An essential role of acetylcholine-glutamate synergy at habenular synapses in nicotine dependence
Silke Frahm,
Beatriz Antolin-Fontes,
Andreas Görlich,
Johannes-Friedrich Zander,
Gudrun Ahnert-Hilger,
Ines Ibañez-Tallon
Affiliations
Silke Frahm
Molecular Neurobiology Group, Max Delbrück Center for Molecular Medicine, Berlin, Germany
Beatriz Antolin-Fontes
Molecular Neurobiology Group, Max Delbrück Center for Molecular Medicine, Berlin, Germany; Laboratory of Molecular Biology, The Rockefeller University, New York, United States
Andreas Görlich
Laboratory of Molecular Biology, The Rockefeller University, New York, United States
Johannes-Friedrich Zander
Institute for Integrative Neuroanatomy, Charité - Universitätsmedizin Berlin, Berlin, Germany
Gudrun Ahnert-Hilger
Institute for Integrative Neuroanatomy, Charité - Universitätsmedizin Berlin, Berlin, Germany
Ines Ibañez-Tallon
Molecular Neurobiology Group, Max Delbrück Center for Molecular Medicine, Berlin, Germany; Laboratory of Molecular Biology, The Rockefeller University, New York, United States
A great deal of interest has been focused recently on the habenula and its critical role in aversion, negative-reward and drug dependence. Using a conditional mouse model of the ACh-synthesizing enzyme choline acetyltransferase (Chat), we report that local elimination of acetylcholine (ACh) in medial habenula (MHb) neurons alters glutamate corelease and presynaptic facilitation.
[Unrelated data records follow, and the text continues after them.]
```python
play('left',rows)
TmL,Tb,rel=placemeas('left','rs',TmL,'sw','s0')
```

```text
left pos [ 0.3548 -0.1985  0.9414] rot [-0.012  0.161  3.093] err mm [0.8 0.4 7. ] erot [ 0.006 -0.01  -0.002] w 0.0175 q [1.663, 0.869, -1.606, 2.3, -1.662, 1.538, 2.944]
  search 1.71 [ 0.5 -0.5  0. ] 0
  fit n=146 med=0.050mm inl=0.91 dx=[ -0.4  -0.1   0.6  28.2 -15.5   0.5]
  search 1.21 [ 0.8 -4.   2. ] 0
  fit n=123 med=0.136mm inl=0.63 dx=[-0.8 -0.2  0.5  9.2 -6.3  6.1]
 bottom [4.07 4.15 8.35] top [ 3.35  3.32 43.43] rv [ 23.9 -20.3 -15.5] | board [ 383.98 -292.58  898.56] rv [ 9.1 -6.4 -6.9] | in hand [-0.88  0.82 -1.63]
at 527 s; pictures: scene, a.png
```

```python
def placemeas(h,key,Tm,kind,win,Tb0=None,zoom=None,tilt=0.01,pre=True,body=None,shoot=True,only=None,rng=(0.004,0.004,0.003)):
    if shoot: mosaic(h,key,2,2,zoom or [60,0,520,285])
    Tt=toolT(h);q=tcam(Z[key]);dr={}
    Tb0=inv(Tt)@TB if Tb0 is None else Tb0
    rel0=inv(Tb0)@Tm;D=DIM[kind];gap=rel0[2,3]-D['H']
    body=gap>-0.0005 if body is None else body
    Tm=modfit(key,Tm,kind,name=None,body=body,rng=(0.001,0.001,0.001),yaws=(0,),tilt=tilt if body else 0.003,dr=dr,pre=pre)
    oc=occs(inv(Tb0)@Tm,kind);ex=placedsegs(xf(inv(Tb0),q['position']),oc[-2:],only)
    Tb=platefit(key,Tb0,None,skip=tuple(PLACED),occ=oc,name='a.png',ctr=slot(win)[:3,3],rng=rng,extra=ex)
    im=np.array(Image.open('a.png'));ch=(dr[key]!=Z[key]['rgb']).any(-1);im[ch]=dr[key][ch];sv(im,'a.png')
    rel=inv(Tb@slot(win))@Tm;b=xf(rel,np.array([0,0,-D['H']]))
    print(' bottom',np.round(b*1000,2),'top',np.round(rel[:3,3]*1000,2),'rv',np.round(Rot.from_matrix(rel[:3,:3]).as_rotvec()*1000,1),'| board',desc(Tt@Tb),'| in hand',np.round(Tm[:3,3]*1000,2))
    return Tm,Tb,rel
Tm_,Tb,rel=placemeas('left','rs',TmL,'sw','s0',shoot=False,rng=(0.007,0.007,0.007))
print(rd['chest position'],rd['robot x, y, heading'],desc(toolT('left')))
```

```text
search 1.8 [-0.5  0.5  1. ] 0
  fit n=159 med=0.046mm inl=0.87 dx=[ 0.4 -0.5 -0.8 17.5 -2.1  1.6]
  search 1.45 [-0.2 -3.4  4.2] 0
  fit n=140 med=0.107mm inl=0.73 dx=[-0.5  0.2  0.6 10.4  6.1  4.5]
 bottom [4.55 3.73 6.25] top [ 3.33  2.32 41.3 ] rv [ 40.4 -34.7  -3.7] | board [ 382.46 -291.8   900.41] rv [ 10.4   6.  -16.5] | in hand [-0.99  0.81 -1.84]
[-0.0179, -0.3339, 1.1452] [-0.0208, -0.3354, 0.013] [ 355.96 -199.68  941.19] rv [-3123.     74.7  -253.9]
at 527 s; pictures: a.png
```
Electron microscopy and immuno-isolation analyses revealed colocalization of ACh and glutamate vesicular transporters in synaptic vesicles (SVs) in the central IPN. Glutamate reuptake in SVs prepared from the IPN was increased by ACh, indicating vesicular synergy. Mice lacking CHAT in habenular neurons were insensitive to nicotine-conditioned reward and withdrawal. These data demonstrate that ACh controls the quantal size and release frequency of glutamate at habenular synapses, and suggest that the synergistic functions of ACh and glutamate may be generally important for modulation of cholinergic circuit function and behavior.